I think the way we think about is we have identified 4-5 journeys most companies are on as they think about the cloud.
- How do I get out of my data centre and reduce my cost of operations by maybe lifting and shifting of applications to the cloud as my hardware is getting old, etc.
- I want to use SaaS – how do I get to my SaaS applications, integrate and secure the SaaS applications
- Another one is around innovation. How do I build API-first, digital chatbot-based, AI-based applications that are accustomed to move?
- How do I get insights from my data in real-time because I am collecting a lot of data and not getting any insight?
- How do I reduce the cost of operations for management and security?
When you are able to present that as a framework and see which of these would make sense in your business, it becomes really interesting for them because they will say that I can see these various journeys and now let me figure out which one of these will give me more value. It can either reduce cost or drive more innovation and ability to compete in the market. When they see that, we help them identify which of the journeys they can connect with and prioritise which one should they do first.
How does Oracle anticipate and ensure customer needs and success?
We have created a dedicated Customer Success Management team. Their goal is from the minute a deal gets sold or even before the deal gets sold, they ensure that the customer is able to use the software and is getting full value from the software, etc. Our sales teams have now realised that you can get POCs done at $20,000 or $50,000, but we need to help our customers succeed.
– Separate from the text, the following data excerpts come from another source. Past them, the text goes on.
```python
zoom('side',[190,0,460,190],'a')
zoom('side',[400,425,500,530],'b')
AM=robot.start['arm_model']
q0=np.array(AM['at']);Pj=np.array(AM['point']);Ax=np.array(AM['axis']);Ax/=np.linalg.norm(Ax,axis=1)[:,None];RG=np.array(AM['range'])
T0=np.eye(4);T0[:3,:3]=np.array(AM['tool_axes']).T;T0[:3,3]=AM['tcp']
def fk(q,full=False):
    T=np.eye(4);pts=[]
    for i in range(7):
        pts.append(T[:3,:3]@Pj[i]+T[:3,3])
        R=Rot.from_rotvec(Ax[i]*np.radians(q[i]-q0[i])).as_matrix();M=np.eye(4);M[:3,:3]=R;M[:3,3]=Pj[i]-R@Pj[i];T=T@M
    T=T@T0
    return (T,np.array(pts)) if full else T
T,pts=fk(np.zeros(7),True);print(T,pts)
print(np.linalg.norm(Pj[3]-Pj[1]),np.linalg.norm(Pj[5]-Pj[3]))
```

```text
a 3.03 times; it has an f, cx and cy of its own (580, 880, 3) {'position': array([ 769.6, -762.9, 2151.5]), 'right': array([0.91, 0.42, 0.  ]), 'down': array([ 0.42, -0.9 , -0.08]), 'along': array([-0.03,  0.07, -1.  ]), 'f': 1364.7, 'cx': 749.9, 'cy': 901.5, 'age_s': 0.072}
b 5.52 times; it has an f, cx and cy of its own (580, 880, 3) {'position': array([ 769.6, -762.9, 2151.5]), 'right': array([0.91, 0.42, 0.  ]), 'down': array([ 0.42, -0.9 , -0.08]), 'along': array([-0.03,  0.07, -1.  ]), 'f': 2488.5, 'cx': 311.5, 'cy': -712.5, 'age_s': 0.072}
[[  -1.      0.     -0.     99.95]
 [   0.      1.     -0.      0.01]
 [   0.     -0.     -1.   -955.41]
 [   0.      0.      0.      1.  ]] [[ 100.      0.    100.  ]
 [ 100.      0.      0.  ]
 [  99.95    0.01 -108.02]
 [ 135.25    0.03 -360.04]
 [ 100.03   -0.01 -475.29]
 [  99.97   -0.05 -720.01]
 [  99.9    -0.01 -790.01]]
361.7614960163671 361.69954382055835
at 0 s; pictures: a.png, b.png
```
We have to keep on getting them to succeed such that the pipeline we create from these small transactions can actually become bigger transactions. So, they are also focused on customer success and very much focused on utilisation. In engineering, the way we look at things is we have actually moved operations, which was in a separate organisation, to development i.e. we have moved operations into development. We realised that the rate at which we are changing the core and refreshing the core -- there is no way we can educate the operations team and when something goes wrong, we can get to the problem a lot faster and not have it affect a lot more people. You can’t ask someone to send the logs. There is a very significant emphasis on our side to make sure we are enabling customer success and customers are able to use and get value from the stuff. It’s a cultural change and a lot has gone through changing our business practices.
We have also created a Universal Credit model where you buy universal credits and you don’t have to decide I want this much of the database cloud service or analytics cloud service, etc. Whatever you use, we are metering that, and we would burn down your credits against it. If you produce new software, either you come to us and sign a new order or contract, you are actually entitled to use that new software in the context of this Universal Credit proposal. It’s just making it easier to do business with us.
What has been the uptake of autonomous databases in India?
There are a lot of customers who are able to use autonomous data warehouse in India even though we don’t have a data centre in India, but they can get the benefit of that in other data centres. A Bengaluru-based e-commerce software product startup, Codeinks, has used Oracle Autonomous Data Warehouse out of the box for analysing heavy-duty e-commerce analytics workloads. After using the services, they realised an average performance improvement time of 30-50% for their defined scenarios.
Reportedly, Oracle has been speaking of opening a data centre in India. Are you waiting for new regulations to come in?
I don’t think we are waiting for any cloud policy. Safra Catz, our co-CEO, met with Narendra Modi and there is an extreme commitment to get the data centre up and running. Sometime this year, we will probably have a data centre.